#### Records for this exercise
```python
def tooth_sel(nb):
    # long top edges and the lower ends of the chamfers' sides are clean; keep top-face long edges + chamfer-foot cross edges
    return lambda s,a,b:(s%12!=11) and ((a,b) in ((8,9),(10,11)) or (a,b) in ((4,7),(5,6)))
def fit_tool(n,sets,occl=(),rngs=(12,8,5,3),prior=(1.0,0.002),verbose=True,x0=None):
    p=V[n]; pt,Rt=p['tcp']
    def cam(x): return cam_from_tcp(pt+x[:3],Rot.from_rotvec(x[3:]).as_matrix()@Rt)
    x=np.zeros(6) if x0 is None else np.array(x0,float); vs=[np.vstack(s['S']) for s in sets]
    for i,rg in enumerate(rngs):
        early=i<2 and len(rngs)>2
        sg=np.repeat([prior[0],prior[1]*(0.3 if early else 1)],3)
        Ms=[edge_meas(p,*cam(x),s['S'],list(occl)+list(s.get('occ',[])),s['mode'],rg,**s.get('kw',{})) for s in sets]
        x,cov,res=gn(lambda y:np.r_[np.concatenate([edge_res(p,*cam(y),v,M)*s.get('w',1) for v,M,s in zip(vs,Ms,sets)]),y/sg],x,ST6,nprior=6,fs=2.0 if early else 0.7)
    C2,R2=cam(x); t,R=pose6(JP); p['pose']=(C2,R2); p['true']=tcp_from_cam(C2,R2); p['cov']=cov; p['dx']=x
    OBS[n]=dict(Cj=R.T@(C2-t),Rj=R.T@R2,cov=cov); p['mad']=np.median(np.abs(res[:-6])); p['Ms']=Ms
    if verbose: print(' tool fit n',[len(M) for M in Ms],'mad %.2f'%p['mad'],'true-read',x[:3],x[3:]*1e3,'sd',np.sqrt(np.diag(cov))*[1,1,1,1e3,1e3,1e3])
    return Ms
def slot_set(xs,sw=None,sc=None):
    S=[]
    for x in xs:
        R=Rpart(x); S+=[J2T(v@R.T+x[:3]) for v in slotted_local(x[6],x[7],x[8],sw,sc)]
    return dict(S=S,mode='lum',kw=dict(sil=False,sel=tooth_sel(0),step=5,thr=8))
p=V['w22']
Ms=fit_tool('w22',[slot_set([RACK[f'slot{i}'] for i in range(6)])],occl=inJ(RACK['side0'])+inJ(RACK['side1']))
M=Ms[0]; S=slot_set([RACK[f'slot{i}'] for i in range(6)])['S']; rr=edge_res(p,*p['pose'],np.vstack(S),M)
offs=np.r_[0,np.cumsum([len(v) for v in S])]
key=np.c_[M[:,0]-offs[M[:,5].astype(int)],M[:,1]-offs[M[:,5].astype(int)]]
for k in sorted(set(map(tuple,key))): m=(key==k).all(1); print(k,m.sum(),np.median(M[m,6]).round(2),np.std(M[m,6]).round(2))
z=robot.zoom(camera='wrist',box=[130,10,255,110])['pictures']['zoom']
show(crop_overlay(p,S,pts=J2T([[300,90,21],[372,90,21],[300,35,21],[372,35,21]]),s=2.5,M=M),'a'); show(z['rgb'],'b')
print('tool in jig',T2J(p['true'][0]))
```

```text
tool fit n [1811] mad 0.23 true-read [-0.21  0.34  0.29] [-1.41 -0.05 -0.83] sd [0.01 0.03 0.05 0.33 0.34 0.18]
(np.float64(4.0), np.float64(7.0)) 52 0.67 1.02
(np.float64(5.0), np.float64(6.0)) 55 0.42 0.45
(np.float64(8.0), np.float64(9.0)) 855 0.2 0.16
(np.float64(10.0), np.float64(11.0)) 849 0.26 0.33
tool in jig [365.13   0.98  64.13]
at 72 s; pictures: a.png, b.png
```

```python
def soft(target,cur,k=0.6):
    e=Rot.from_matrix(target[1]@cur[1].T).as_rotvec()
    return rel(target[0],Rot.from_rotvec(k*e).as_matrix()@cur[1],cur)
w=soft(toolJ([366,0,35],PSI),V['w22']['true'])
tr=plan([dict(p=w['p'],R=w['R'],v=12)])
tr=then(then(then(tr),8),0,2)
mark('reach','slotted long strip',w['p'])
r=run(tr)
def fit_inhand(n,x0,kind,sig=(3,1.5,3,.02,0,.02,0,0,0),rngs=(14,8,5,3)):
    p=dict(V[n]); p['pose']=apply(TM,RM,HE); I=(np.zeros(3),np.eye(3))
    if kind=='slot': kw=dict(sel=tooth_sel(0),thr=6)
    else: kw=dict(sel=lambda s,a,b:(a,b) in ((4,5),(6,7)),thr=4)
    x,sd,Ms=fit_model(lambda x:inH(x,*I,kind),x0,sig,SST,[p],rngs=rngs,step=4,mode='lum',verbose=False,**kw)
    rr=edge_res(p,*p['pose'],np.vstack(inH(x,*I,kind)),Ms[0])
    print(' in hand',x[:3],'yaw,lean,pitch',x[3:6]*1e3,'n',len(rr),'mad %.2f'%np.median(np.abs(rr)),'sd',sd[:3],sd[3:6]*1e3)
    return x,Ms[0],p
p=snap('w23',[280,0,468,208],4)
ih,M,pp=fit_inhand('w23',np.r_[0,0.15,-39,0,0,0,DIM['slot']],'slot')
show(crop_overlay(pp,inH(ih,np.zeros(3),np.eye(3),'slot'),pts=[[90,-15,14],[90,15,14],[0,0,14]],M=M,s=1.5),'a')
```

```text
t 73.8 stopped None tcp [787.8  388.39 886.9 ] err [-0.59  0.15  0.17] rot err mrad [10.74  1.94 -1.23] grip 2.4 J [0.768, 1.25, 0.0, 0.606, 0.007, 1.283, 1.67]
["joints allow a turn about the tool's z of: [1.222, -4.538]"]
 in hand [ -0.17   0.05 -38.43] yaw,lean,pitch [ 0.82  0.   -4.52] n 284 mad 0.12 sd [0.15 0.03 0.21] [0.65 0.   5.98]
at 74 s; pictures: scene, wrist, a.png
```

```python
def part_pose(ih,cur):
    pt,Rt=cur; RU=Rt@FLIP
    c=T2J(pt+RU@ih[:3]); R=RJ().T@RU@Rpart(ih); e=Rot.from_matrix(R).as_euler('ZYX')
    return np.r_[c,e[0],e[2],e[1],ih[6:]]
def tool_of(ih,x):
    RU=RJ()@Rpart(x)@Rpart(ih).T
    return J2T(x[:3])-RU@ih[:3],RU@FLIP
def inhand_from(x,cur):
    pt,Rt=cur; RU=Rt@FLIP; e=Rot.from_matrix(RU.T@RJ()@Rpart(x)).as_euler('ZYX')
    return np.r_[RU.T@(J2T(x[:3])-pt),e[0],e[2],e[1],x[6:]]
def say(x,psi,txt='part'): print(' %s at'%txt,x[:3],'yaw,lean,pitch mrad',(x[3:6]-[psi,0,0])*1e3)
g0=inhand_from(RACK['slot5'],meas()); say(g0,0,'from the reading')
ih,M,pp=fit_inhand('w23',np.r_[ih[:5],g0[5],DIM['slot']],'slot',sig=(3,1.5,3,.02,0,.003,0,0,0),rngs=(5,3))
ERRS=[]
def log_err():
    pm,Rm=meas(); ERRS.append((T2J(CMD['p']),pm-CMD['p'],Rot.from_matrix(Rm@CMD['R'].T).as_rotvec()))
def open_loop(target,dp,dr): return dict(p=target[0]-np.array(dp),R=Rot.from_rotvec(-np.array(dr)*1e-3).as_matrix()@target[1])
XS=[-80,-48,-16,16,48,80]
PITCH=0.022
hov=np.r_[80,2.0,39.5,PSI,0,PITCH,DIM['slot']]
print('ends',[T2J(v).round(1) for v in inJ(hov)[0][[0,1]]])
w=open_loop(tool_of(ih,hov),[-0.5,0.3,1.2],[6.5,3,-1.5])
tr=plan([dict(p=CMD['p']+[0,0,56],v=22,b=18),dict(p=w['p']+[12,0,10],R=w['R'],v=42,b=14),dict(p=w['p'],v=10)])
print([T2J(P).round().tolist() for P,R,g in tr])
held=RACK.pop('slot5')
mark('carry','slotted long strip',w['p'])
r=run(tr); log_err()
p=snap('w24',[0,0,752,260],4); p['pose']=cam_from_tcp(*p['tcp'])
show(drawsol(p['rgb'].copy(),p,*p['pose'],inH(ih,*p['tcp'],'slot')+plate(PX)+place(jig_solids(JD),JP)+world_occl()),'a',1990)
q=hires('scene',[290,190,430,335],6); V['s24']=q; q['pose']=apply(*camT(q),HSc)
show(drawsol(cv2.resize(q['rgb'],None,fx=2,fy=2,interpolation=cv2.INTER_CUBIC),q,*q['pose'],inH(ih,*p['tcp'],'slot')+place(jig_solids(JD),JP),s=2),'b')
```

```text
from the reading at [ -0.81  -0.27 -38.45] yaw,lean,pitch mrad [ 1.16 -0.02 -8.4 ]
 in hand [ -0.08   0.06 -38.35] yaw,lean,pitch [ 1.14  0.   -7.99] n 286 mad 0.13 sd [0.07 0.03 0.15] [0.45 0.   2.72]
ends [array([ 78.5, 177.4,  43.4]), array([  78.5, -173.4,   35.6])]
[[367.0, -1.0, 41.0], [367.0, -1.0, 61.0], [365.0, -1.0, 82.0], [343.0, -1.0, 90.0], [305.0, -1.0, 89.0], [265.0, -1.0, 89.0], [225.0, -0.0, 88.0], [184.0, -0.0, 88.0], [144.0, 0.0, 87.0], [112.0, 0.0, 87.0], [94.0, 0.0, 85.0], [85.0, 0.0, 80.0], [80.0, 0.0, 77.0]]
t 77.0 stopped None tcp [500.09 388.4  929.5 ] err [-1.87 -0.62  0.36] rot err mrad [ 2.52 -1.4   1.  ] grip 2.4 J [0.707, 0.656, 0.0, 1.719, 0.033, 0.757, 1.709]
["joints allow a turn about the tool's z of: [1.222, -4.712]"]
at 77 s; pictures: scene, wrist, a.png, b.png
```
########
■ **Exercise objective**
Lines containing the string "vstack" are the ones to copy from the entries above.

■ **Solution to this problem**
    x=np.zeros(6) if x0 is None else np.array(x0,float); vs=[np.vstack(s['S']) for s in sets]
M=Ms[0]; S=slot_set([RACK[f'slot{i}'] for i in range(6)])['S']; rr=edge_res(p,*p['pose'],np.vstack(S),M)
    rr=edge_res(p,*p['pose'],np.vstack(inH(x,*I,kind)),Ms[0])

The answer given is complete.